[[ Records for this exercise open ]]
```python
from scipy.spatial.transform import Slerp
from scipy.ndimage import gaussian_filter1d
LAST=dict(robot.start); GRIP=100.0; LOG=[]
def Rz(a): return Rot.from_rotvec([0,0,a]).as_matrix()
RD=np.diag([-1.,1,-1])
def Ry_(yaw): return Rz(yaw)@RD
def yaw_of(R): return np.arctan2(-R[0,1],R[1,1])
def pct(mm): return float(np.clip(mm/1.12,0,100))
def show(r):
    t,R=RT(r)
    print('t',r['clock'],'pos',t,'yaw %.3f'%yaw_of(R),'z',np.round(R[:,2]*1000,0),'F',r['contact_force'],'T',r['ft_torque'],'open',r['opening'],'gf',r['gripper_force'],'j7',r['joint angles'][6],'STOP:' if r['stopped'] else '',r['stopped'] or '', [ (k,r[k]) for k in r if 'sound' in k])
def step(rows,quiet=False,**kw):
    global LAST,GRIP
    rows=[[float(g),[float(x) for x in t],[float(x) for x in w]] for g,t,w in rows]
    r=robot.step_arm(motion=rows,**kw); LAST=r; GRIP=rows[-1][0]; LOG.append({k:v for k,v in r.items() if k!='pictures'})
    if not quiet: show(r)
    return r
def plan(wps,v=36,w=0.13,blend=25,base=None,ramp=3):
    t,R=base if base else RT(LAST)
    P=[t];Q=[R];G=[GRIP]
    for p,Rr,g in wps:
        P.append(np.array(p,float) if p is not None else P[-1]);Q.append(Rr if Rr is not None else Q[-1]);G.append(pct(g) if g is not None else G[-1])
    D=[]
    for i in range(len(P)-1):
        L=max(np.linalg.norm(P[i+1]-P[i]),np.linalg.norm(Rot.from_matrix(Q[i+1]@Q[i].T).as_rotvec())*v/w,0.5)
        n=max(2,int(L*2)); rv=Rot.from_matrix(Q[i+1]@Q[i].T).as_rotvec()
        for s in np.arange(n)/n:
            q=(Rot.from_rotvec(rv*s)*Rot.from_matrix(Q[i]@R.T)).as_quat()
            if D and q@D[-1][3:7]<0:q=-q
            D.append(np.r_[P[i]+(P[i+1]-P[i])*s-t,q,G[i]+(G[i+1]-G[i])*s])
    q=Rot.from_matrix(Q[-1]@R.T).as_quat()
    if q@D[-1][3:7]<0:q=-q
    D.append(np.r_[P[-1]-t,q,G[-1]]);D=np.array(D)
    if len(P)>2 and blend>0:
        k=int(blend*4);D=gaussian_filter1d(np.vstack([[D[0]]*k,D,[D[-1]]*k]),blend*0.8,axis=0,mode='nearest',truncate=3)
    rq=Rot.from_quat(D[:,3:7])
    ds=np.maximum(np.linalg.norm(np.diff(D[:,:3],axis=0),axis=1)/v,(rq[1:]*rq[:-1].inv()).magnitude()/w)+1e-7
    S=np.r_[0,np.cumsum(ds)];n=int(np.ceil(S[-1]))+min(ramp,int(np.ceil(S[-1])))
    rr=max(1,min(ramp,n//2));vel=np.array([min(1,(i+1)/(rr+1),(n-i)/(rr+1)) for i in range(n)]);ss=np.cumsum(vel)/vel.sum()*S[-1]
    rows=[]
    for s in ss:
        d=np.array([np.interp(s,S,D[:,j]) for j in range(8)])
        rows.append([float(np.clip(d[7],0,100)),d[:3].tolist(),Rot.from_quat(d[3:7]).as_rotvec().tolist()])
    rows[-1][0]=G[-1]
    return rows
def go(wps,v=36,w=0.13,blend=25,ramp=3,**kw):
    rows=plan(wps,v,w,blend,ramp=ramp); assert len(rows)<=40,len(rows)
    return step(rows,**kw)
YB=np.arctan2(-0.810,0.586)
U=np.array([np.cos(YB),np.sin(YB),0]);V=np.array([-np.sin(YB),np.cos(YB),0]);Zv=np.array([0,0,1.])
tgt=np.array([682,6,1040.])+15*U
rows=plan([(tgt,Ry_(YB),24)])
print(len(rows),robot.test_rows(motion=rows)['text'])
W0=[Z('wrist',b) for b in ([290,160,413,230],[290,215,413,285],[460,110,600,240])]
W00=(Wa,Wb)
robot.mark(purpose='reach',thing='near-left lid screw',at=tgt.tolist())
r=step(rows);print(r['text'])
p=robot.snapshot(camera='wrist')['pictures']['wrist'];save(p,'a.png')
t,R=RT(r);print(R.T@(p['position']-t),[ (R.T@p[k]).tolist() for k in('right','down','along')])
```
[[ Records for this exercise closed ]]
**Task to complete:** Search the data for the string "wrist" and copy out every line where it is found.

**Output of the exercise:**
W0=[Z('wrist',b) for b in ([290,160,413,230],[290,215,413,285],[460,110,600,240])]
p=robot.snapshot(camera='wrist')['pictures']['wrist'];save(p,'a.png')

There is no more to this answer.